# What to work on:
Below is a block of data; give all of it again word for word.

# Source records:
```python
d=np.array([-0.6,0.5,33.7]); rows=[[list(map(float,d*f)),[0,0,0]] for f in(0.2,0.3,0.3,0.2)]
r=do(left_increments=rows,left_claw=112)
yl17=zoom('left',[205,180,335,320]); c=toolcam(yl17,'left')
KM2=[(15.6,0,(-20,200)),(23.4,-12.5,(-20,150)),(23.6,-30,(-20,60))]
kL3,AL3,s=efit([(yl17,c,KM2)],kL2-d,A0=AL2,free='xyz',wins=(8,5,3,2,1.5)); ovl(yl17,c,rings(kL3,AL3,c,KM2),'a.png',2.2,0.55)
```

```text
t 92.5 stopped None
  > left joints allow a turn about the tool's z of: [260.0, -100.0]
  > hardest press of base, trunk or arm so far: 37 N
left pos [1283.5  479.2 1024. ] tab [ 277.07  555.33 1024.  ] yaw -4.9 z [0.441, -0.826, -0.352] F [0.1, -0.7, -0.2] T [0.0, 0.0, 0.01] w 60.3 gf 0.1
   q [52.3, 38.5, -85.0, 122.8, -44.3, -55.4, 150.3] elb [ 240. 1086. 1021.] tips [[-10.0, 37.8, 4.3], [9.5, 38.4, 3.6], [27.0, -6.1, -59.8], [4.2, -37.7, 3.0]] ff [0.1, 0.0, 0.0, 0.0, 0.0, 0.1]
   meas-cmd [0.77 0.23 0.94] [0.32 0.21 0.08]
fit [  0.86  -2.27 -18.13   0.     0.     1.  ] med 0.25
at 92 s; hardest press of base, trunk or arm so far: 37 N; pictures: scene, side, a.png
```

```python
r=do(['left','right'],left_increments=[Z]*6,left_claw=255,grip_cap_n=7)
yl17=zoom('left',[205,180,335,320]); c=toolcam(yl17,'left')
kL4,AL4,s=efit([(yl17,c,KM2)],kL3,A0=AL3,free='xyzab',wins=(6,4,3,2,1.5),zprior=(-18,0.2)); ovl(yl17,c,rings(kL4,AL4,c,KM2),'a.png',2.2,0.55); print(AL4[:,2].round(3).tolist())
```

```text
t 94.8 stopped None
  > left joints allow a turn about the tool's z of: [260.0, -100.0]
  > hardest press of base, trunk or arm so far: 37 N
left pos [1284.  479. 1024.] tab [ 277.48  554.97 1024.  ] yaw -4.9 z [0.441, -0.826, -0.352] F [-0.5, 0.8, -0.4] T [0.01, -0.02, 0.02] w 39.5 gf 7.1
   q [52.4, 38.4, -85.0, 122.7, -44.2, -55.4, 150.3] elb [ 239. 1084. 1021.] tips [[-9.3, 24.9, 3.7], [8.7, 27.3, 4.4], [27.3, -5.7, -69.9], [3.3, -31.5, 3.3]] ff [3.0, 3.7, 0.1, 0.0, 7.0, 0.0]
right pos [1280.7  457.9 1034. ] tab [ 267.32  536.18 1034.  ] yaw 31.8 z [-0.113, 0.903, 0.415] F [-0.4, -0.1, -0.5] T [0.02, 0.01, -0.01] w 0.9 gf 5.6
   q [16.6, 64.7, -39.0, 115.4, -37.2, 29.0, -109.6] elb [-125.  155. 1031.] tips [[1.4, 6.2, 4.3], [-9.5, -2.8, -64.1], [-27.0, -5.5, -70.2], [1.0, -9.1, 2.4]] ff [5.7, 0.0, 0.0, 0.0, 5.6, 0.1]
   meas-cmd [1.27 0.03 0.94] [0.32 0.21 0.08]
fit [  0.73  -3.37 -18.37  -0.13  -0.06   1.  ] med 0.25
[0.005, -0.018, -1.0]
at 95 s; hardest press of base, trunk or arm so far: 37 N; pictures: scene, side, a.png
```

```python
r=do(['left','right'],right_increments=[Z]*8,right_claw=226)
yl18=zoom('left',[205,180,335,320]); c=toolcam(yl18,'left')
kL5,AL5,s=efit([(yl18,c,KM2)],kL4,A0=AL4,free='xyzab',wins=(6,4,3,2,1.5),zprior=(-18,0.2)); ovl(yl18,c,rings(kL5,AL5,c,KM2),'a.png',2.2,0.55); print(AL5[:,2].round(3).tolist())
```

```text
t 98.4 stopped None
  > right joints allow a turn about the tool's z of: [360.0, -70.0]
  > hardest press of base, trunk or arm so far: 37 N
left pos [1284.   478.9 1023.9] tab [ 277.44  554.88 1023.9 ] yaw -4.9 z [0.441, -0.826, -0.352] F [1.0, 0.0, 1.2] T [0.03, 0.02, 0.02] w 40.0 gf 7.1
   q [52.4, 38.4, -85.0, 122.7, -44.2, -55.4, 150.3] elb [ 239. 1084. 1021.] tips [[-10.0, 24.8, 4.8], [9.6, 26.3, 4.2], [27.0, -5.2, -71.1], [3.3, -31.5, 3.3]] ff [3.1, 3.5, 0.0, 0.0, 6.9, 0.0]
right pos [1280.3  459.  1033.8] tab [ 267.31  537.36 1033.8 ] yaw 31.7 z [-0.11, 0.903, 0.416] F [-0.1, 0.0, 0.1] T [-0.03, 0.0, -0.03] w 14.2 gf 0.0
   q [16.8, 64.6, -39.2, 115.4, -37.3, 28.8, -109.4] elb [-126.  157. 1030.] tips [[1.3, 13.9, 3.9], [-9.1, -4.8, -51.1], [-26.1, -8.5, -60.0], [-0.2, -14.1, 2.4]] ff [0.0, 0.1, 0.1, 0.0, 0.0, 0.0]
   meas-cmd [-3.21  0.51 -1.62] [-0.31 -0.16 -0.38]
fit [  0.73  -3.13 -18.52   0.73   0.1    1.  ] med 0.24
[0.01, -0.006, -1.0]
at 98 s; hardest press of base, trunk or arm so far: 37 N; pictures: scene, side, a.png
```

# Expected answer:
```python
d=np.array([-0.6,0.5,33.7]); rows=[[list(map(float,d*f)),[0,0,0]] for f in(0.2,0.3,0.3,0.2)]
r=do(left_increments=rows,left_claw=112)
yl17=zoom('left',[205,180,335,320]); c=toolcam(yl17,'left')
KM2=[(15.6,0,(-20,200)),(23.4,-12.5,(-20,150)),(23.6,-30,(-20,60))]
kL3,AL3,s=efit([(yl17,c,KM2)],kL2-d,A0=AL2,free='xyz',wins=(8,5,3,2,1.5)); ovl(yl17,c,rings(kL3,AL3,c,KM2),'a.png',2.2,0.55)
```

```text
t 92.5 stopped None
  > left joints allow a turn about the tool's z of: [260.0, -100.0]
  > hardest press of base, trunk or arm so far: 37 N
left pos [1283.5  479.2 1024. ] tab [ 277.07  555.33 1024.  ] yaw -4.9 z [0.441, -0.826, -0.352] F [0.1, -0.7, -0.2] T [0.0, 0.0, 0.01] w 60.3 gf 0.1
   q [52.3, 38.5, -85.0, 122.8, -44.3, -55.4, 150.3] elb [ 240. 1086. 1021.] tips [[-10.0, 37.8, 4.3], [9.5, 38.4, 3.6], [27.0, -6.1, -59.8], [4.2, -37.7, 3.0]] ff [0.1, 0.0, 0.0, 0.0, 0.0, 0.1]
   meas-cmd [0.77 0.23 0.94] [0.32 0.21 0.08]
fit [  0.86  -2.27 -18.13   0.     0.     1.  ] med 0.25
at 92 s; hardest press of base, trunk or arm so far: 37 N; pictures: scene, side, a.png
```

```python
r=do(['left','right'],left_increments=[Z]*6,left_claw=255,grip_cap_n=7)
yl17=zoom('left',[205,180,335,320]); c=toolcam(yl17,'left')
kL4,AL4,s=efit([(yl17,c,KM2)],kL3,A0=AL3,free='xyzab',wins=(6,4,3,2,1.5),zprior=(-18,0.2)); ovl(yl17,c,rings(kL4,AL4,c,KM2),'a.png',2.2,0.55); print(AL4[:,2].round(3).tolist())
```

```text
t 94.8 stopped None
  > left joints allow a turn about the tool's z of: [260.0, -100.0]
  > hardest press of base, trunk or arm so far: 37 N
left pos [1284.  479. 1024.] tab [ 277.48  554.97 1024.  ] yaw -4.9 z [0.441, -0.826, -0.352] F [-0.5, 0.8, -0.4] T [0.01, -0.02, 0.02] w 39.5 gf 7.1
   q [52.4, 38.4, -85.0, 122.7, -44.2, -55.4, 150.3] elb [ 239. 1084. 1021.] tips [[-9.3, 24.9, 3.7], [8.7, 27.3, 4.4], [27.3, -5.7, -69.9], [3.3, -31.5, 3.3]] ff [3.0, 3.7, 0.1, 0.0, 7.0, 0.0]
right pos [1280.7  457.9 1034. ] tab [ 267.32  536.18 1034.  ] yaw 31.8 z [-0.113, 0.903, 0.415] F [-0.4, -0.1, -0.5] T [0.02, 0.01, -0.01] w 0.9 gf 5.6
   q [16.6, 64.7, -39.0, 115.4, -37.2, 29.0, -109.6] elb [-125.  155. 1031.] tips [[1.4, 6.2, 4.3], [-9.5, -2.8, -64.1], [-27.0, -5.5, -70.2], [1.0, -9.1, 2.4]] ff [5.7, 0.0, 0.0, 0.0, 5.6, 0.1]
   meas-cmd [1.27 0.03 0.94] [0.32 0.21 0.08]
fit [  0.73  -3.37 -18.37  -0.13  -0.06   1.  ] med 0.25
[0.005, -0.018, -1.0]
at 95 s; hardest press of base, trunk or arm so far: 37 N; pictures: scene, side, a.png
```

```python
r=do(['left','right'],right_increments=[Z]*8,right_claw=226)
yl18=zoom('left',[205,180,335,320]); c=toolcam(yl18,'left')
kL5,AL5,s=efit([(yl18,c,KM2)],kL4,A0=AL4,free='xyzab',wins=(6,4,3,2,1.5),zprior=(-18,0.2)); ovl(yl18,c,rings(kL5,AL5,c,KM2),'a.png',2.2,0.55); print(AL5[:,2].round(3).tolist())
```

```text
t 98.4 stopped None
  > right joints allow a turn about the tool's z of: [360.0, -70.0]
  > hardest press of base, trunk or arm so far: 37 N
left pos [1284.   478.9 1023.9] tab [ 277.44  554.88 1023.9 ] yaw -4.9 z [0.441, -0.826, -0.352] F [1.0, 0.0, 1.2] T [0.03, 0.02, 0.02] w 40.0 gf 7.1
   q [52.4, 38.4, -85.0, 122.7, -44.2, -55.4, 150.3] elb [ 239. 1084. 1021.] tips [[-10.0, 24.8, 4.8], [9.6, 26.3, 4.2], [27.0, -5.2, -71.1], [3.3, -31.5, 3.3]] ff [3.1, 3.5, 0.0, 0.0, 6.9, 0.0]
right pos [1280.3  459.  1033.8] tab [ 267.31  537.36 1033.8 ] yaw 31.7 z [-0.11, 0.903, 0.416] F [-0.1, 0.0, 0.1] T [-0.03, 0.0, -0.03] w 14.2 gf 0.0
   q [16.8, 64.6, -39.2, 115.4, -37.3, 28.8, -109.4] elb [-126.  157. 1030.] tips [[1.3, 13.9, 3.9], [-9.1, -4.8, -51.1], [-26.1, -8.5, -60.0], [-0.2, -14.1, 2.4]] ff [0.0, 0.1, 0.1, 0.0, 0.0, 0.0]
   meas-cmd [-3.21  0.51 -1.62] [-0.31 -0.16 -0.38]
fit [  0.73  -3.13 -18.52   0.73   0.1    1.  ] med 0.24
[0.01, -0.006, -1.0]
at 98 s; hardest press of base, trunk or arm so far: 37 N; pictures: scene, side, a.png
```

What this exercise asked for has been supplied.